Automatic virtual reconstruction of acetabular fractures using a statistical shape model.

PURPOSE

Automatic virtual reconstruction of complex fractures would be helpful for pre-operative surgical planning. We developed a statistical shape model (SSM) which contains data of 200 intact 3D hemipelves. It allows for quantification of shape differences and is able to reconstruct abnormal shaped pelvises. We applied our SSM to reconstruct elementary and associate type acetabular fractures and assessed the reconstruction performance of the SSM, by comparing the reconstructed shape with the intact contralateral hemipelvis.

METHODS

In this retrospective diagnostic imaging study, we used our SSM to virtually reconstruct fractured hemipelves of eighty-three patients with an acetabular fracture. A root mean square error (RMSE) was computed between the reconstructed shape and intact contralateral shape for the whole hemipelvis and for regions relevant for plate-fitting. These plate-fitting relevant regions were defined as: (1) Iliopectineal line length and radius; (2) ischial body line length and radius; (3) acetabular diameter, (4) quadrilateral slope and (5) weight-bearing acetabular dome.

RESULTS

The median RMSE of the whole hemipelvis of the elementary type fractures was 2.2 (1.7-2.5) mm versus 3.2 (2.2-3.9) mm for the associate type fractures (p < 0.001).
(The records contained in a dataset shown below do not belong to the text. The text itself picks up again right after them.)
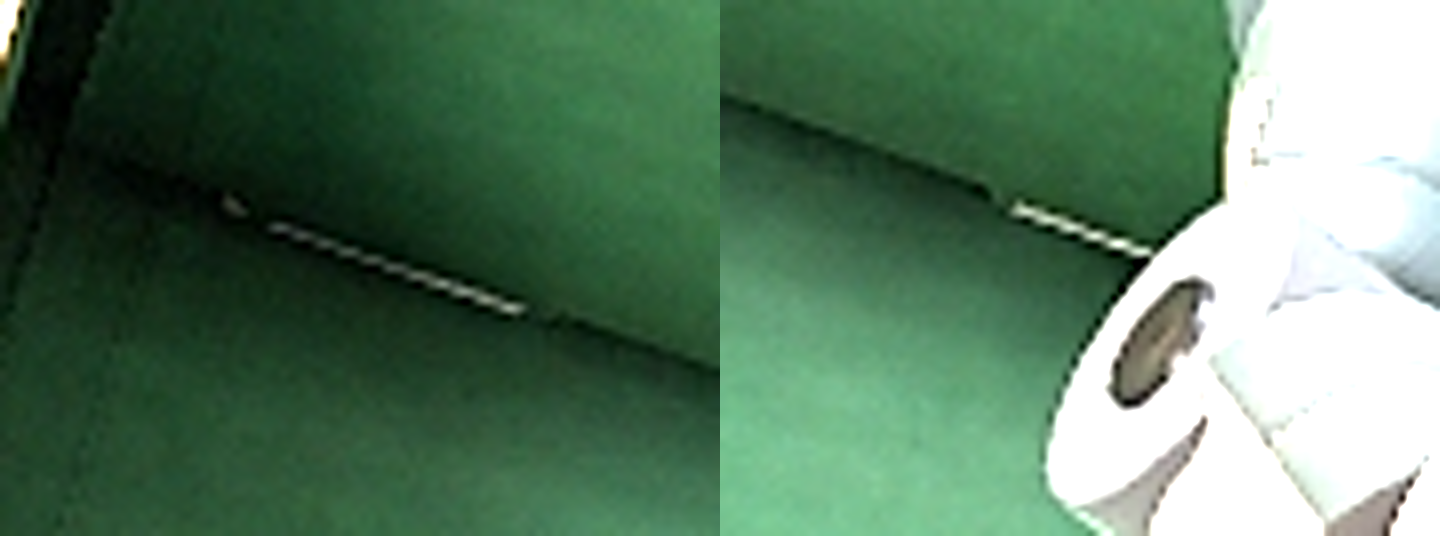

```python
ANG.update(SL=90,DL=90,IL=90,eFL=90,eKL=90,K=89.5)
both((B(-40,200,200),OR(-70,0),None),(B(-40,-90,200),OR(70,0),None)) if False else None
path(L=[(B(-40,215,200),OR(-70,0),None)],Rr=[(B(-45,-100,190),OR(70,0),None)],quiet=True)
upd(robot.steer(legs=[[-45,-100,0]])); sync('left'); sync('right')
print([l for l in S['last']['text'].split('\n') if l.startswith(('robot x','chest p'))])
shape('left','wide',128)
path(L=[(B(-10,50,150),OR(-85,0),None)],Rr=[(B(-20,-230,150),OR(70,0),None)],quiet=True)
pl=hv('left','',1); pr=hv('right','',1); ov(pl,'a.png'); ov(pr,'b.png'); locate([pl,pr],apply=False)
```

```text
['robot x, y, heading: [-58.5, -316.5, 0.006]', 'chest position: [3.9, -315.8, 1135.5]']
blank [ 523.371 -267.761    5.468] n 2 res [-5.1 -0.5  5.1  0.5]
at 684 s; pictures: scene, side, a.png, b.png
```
The median RMSE for the plate-fitting regions of elementary type fractures was 1.7 (1.4-2.1) mm versus 2.7 (2.0-4.1) mm for associate type fractures (p < 0.001).

CONCLUSION

Using a statistical shape model allows for accurate virtual reconstructions of elementary and associate type acetabular fractures within a clinically acceptable range, especially within regions important for plate-fitting. SSM-based reconstructions can serve as a valuable tool for pre-operative planning in clinical practice, when a template of the contralateral hemipelvis is unavailable.